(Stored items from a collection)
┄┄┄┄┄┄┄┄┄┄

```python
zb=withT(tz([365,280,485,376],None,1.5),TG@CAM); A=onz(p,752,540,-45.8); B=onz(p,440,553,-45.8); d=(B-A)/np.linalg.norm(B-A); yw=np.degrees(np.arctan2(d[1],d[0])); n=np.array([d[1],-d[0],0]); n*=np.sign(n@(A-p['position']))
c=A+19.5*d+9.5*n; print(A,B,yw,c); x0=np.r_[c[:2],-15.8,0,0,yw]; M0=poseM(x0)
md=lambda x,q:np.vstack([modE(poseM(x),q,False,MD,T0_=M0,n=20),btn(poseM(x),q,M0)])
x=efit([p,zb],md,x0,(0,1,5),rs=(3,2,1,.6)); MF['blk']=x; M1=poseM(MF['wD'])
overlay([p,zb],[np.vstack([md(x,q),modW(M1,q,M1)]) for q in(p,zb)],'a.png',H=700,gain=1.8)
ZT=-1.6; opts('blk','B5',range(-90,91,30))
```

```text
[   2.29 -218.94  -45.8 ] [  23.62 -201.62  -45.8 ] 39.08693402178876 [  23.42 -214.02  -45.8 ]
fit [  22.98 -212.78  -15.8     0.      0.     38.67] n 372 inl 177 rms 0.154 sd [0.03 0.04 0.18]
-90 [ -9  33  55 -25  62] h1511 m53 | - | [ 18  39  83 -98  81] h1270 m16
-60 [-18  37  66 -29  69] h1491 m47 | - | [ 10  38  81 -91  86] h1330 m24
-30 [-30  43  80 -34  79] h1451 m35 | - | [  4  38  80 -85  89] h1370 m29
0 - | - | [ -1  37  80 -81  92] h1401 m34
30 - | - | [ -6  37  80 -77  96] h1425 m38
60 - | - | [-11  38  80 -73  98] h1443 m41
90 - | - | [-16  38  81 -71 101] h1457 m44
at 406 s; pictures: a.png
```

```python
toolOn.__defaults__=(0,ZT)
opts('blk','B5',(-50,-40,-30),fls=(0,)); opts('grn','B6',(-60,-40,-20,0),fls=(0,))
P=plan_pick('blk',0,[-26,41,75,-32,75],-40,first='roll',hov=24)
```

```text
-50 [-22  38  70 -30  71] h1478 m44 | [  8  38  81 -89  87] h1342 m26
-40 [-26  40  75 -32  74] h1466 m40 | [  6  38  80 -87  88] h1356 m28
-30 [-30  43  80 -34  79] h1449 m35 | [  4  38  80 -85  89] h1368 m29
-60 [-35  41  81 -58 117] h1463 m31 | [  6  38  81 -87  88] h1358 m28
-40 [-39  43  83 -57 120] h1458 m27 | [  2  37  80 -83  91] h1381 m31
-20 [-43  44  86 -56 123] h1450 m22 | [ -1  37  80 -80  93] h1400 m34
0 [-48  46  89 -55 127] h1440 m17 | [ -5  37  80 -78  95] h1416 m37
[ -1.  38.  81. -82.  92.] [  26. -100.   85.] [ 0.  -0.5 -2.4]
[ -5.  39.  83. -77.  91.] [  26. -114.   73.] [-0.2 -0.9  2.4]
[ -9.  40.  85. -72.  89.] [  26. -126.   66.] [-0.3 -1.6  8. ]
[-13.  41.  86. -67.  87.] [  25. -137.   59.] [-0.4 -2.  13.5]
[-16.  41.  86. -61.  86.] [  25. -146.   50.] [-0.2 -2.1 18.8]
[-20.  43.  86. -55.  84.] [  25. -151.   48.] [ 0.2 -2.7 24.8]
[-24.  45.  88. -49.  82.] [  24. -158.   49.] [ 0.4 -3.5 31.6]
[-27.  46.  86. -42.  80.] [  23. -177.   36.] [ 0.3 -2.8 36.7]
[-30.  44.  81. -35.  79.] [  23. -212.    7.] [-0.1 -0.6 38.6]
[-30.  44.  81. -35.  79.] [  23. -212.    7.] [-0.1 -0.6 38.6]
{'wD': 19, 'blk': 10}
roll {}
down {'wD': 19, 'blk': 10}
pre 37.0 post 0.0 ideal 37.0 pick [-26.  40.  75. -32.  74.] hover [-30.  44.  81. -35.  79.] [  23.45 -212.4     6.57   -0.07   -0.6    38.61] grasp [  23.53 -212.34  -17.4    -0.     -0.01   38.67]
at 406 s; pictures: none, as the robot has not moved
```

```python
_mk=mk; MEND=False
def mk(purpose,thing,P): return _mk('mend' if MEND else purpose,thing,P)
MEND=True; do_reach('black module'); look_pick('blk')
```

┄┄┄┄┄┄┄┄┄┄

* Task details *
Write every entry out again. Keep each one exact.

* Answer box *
```python
zb=withT(tz([365,280,485,376],None,1.5),TG@CAM); A=onz(p,752,540,-45.8); B=onz(p,440,553,-45.8); d=(B-A)/np.linalg.norm(B-A); yw=np.degrees(np.arctan2(d[1],d[0])); n=np.array([d[1],-d[0],0]); n*=np.sign(n@(A-p['position']))
c=A+19.5*d+9.5*n; print(A,B,yw,c); x0=np.r_[c[:2],-15.8,0,0,yw]; M0=poseM(x0)
md=lambda x,q:np.vstack([modE(poseM(x),q,False,MD,T0_=M0,n=20),btn(poseM(x),q,M0)])
x=efit([p,zb],md,x0,(0,1,5),rs=(3,2,1,.6)); MF['blk']=x; M1=poseM(MF['wD'])
overlay([p,zb],[np.vstack([md(x,q),modW(M1,q,M1)]) for q in(p,zb)],'a.png',H=700,gain=1.8)
ZT=-1.6; opts('blk','B5',range(-90,91,30))
```

```text
[   2.29 -218.94  -45.8 ] [  23.62 -201.62  -45.8 ] 39.08693402178876 [  23.42 -214.02  -45.8 ]
fit [  22.98 -212.78  -15.8     0.      0.     38.67] n 372 inl 177 rms 0.154 sd [0.03 0.04 0.18]
-90 [ -9  33  55 -25  62] h1511 m53 | - | [ 18  39  83 -98  81] h1270 m16
-60 [-18  37  66 -29  69] h1491 m47 | - | [ 10  38  81 -91  86] h1330 m24
-30 [-30  43  80 -34  79] h1451 m35 | - | [  4  38  80 -85  89] h1370 m29
0 - | - | [ -1  37  80 -81  92] h1401 m34
30 - | - | [ -6  37  80 -77  96] h1425 m38
60 - | - | [-11  38  80 -73  98] h1443 m41
90 - | - | [-16  38  81 -71 101] h1457 m44
at 406 s; pictures: a.png
```

```python
toolOn.__defaults__=(0,ZT)
opts('blk','B5',(-50,-40,-30),fls=(0,)); opts('grn','B6',(-60,-40,-20,0),fls=(0,))
P=plan_pick('blk',0,[-26,41,75,-32,75],-40,first='roll',hov=24)
```

```text
-50 [-22  38  70 -30  71] h1478 m44 | [  8  38  81 -89  87] h1342 m26
-40 [-26  40  75 -32  74] h1466 m40 | [  6  38  80 -87  88] h1356 m28
-30 [-30  43  80 -34  79] h1449 m35 | [  4  38  80 -85  89] h1368 m29
-60 [-35  41  81 -58 117] h1463 m31 | [  6  38  81 -87  88] h1358 m28
-40 [-39  43  83 -57 120] h1458 m27 | [  2  37  80 -83  91] h1381 m31
-20 [-43  44  86 -56 123] h1450 m22 | [ -1  37  80 -80  93] h1400 m34
0 [-48  46  89 -55 127] h1440 m17 | [ -5  37  80 -78  95] h1416 m37
[ -1.  38.  81. -82.  92.] [  26. -100.   85.] [ 0.  -0.5 -2.4]
[ -5.  39.  83. -77.  91.] [  26. -114.   73.] [-0.2 -0.9  2.4]
[ -9.  40.  85. -72.  89.] [  26. -126.   66.] [-0.3 -1.6  8. ]
[-13.  41.  86. -67.  87.] [  25. -137.   59.] [-0.4 -2.  13.5]
[-16.  41.  86. -61.  86.] [  25. -146.   50.] [-0.2 -2.1 18.8]
[-20.  43.  86. -55.  84.] [  25. -151.   48.] [ 0.2 -2.7 24.8]
[-24.  45.  88. -49.  82.] [  24. -158.   49.] [ 0.4 -3.5 31.6]
[-27.  46.  86. -42.  80.] [  23. -177.   36.] [ 0.3 -2.8 36.7]
[-30.  44.  81. -35.  79.] [  23. -212.    7.] [-0.1 -0.6 38.6]
[-30.  44.  81. -35.  79.] [  23. -212.    7.] [-0.1 -0.6 38.6]
{'wD': 19, 'blk': 10}
roll {}
down {'wD': 19, 'blk': 10}
pre 37.0 post 0.0 ideal 37.0 pick [-26.  40.  75. -32.  74.] hover [-30.  44.  81. -35.  79.] [  23.45 -212.4     6.57   -0.07   -0.6    38.61] grasp [  23.53 -212.34  -17.4    -0.     -0.01   38.67]
at 406 s; pictures: none, as the robot has not moved
```

```python
_mk=mk; MEND=False
def mk(purpose,thing,P): return _mk('mend' if MEND else purpose,thing,P)
MEND=True; do_reach('black module'); look_pick('blk')
```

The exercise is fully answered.